The one thing we learned from this season was that the starting pitchers faced much adversary with the concept of consistency. In the thick of it though, Milwaukee Brewers’ starter Marco Estrada had one wild season.
How did Estrada’s season play into his final grade?
In 2013, Estrada had what you could classify as a bipolar season. During the first half of the season, Estrada was absolutely dreadful from April to early June sporting an ERA of 5.32 in 69.1 innings (12 starts). Then June hit and Estrada would land on the 15-day disabled list with a hamstring injury that kept him out until August. Once Estrada came back, he looked like an entirely different pitcher.
Analogy wise, the best way to describe Estrada’s season is when you compare it to Spider-Man. When we’re introduced to Peter Parker, he’s kind of a shy guy who just takes photographs until one day when a spider bites him and suddenly he’s saving New York City on a daily basis as Spider-Man. It’s almost as if Estrada went through the same transformation because after his return on August 8th, he was completely lights out until the end of the season.
When Estrada came back, he posted an ERA of 2.16 in nine starts (58.2 innings), five of which he completed seven innings of work. Estrada became exactly what the Brewers had wanted all season, but got it way too late for it to matter. Regardless, Estrada’s outings were pleasant to watch as Yovani Gallardo was disappointing, Wily Peralta shifted between hot and cold and Kyle Lohse looked like the only other competent starter.
Maybe what played a role in Estrada’s beaten and bloody first half was his on-coming injury, but it also might have been his drop in velocity. Estrada saw not only a drop of velocity in his fastball (90.1 to 89.1), but a drop in his curveball (79.2 to 77.3). Perhaps the drops of velocity can be attributed to his Dr. Jekyll and Mr. Hyde type season, but somehow he maintained a K/9 of 8.30.
Overall this year, Estrada salvaged 2013 in what could have been quite an awful season. His sharp second half evened out his numbers for the season, despite his blowups in the first half. Estrada was 7-4 this season with an ERA of 3.87 and a WHIP of 1.18 in 21 starts (128 innings). He also struck out 23.1 percent of the batters he faced while walking only 5.7 and hitters put up an average of .244 against him.

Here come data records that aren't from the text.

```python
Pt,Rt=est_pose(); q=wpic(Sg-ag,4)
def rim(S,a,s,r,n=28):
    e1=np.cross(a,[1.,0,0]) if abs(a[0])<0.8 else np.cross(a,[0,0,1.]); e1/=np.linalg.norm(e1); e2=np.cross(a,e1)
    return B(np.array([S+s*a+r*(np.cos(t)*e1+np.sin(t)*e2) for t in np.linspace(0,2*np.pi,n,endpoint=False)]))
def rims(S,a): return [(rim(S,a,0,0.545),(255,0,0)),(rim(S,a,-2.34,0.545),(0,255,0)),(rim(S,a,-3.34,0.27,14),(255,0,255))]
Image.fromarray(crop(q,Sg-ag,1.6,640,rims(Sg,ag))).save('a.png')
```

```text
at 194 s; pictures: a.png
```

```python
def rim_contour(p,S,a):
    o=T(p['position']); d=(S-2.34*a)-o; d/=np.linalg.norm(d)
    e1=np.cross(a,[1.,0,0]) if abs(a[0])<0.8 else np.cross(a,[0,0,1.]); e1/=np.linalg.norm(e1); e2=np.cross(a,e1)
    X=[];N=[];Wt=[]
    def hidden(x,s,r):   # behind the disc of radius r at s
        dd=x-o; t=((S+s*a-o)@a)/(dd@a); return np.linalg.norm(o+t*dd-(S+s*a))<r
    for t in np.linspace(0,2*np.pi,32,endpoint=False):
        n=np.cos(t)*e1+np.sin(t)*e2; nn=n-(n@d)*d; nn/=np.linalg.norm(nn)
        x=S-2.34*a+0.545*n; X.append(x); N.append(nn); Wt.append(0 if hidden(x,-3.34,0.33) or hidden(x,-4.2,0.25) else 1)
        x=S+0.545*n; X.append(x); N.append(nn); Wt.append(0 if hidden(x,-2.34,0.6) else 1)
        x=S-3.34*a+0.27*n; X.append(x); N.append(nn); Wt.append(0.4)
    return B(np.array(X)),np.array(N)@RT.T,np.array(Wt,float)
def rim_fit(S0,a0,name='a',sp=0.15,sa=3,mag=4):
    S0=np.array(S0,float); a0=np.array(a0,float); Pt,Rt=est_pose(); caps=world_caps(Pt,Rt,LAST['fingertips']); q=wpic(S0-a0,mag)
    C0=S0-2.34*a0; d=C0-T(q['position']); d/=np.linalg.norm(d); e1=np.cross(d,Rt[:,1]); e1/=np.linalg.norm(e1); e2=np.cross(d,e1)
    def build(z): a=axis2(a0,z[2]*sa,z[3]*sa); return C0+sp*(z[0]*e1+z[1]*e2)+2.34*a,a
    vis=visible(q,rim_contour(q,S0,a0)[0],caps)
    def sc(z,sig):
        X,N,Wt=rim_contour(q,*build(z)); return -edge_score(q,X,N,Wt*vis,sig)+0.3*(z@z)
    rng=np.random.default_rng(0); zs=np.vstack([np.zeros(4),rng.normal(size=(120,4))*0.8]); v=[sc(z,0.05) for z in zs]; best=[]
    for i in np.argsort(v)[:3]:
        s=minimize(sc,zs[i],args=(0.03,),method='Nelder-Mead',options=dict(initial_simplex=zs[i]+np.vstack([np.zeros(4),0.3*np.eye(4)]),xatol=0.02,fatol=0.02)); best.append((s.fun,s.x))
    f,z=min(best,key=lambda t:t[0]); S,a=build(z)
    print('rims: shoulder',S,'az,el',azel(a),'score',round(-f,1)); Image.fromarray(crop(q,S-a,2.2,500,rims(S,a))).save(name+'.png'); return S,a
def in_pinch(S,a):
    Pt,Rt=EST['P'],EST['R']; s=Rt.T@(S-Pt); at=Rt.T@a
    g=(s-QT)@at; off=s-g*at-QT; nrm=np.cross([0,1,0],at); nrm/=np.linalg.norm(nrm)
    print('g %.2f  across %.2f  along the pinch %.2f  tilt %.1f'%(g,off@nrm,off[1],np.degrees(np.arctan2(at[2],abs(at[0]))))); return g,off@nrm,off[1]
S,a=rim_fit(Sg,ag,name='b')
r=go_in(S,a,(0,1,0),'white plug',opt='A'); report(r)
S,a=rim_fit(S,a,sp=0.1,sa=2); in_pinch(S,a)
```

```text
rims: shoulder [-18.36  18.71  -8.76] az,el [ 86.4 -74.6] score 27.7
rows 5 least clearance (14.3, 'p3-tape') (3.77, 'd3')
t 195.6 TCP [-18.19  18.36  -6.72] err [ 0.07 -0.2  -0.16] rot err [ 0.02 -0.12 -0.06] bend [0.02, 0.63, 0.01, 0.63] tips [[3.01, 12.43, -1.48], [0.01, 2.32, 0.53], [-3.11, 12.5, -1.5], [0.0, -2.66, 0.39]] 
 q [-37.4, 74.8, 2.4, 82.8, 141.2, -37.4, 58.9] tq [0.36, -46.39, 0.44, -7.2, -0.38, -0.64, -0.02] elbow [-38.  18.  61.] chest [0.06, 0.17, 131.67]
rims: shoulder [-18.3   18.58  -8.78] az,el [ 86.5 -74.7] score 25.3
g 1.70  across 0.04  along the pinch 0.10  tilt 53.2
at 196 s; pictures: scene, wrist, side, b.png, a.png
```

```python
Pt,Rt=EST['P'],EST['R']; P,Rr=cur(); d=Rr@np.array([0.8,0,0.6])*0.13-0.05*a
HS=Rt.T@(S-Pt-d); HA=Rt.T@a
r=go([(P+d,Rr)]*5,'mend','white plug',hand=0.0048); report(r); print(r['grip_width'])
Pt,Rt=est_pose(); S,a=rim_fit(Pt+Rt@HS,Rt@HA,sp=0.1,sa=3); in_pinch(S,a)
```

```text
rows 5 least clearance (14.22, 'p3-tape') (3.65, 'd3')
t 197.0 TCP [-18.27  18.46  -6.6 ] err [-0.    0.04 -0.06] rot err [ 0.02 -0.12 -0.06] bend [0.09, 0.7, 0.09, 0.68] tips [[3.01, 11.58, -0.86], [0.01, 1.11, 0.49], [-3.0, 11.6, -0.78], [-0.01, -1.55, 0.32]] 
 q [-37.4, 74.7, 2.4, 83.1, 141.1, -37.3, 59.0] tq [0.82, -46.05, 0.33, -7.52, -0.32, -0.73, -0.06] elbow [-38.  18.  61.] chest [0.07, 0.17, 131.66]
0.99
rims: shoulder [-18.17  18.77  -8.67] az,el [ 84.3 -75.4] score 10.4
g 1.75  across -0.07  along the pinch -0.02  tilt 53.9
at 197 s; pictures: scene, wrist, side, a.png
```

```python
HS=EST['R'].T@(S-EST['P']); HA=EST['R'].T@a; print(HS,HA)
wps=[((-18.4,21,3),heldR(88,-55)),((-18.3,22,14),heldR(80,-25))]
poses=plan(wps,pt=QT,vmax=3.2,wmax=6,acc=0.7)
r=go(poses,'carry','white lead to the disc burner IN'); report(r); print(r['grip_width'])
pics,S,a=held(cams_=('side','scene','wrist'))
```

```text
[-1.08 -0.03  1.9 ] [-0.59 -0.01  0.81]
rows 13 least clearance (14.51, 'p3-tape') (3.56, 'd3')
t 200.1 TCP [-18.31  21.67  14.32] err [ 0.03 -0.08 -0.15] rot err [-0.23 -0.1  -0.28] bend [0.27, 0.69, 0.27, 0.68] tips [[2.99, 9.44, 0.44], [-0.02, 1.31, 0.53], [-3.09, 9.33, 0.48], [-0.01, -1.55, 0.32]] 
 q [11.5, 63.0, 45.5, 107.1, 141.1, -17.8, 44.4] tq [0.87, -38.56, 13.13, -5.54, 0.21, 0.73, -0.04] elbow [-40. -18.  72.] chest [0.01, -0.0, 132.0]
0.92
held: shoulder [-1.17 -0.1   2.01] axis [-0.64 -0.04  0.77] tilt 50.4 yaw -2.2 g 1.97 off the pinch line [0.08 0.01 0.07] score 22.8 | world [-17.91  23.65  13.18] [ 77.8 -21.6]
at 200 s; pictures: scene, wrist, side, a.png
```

Heading into next year, it’ll be interesting to see where Estrada falls in the rotation. Providing that the Brewers and Estrada are able to come to terms through the arbitration process, he’s definitely someone the team will want to hold onto. Estrada may be no more than a three in a rotation given his inconsistency, but clearly he can be sharp. I’d expect the Brewers to make a deal with him because they’ll need all the help they can get for the 2014 starting rotation.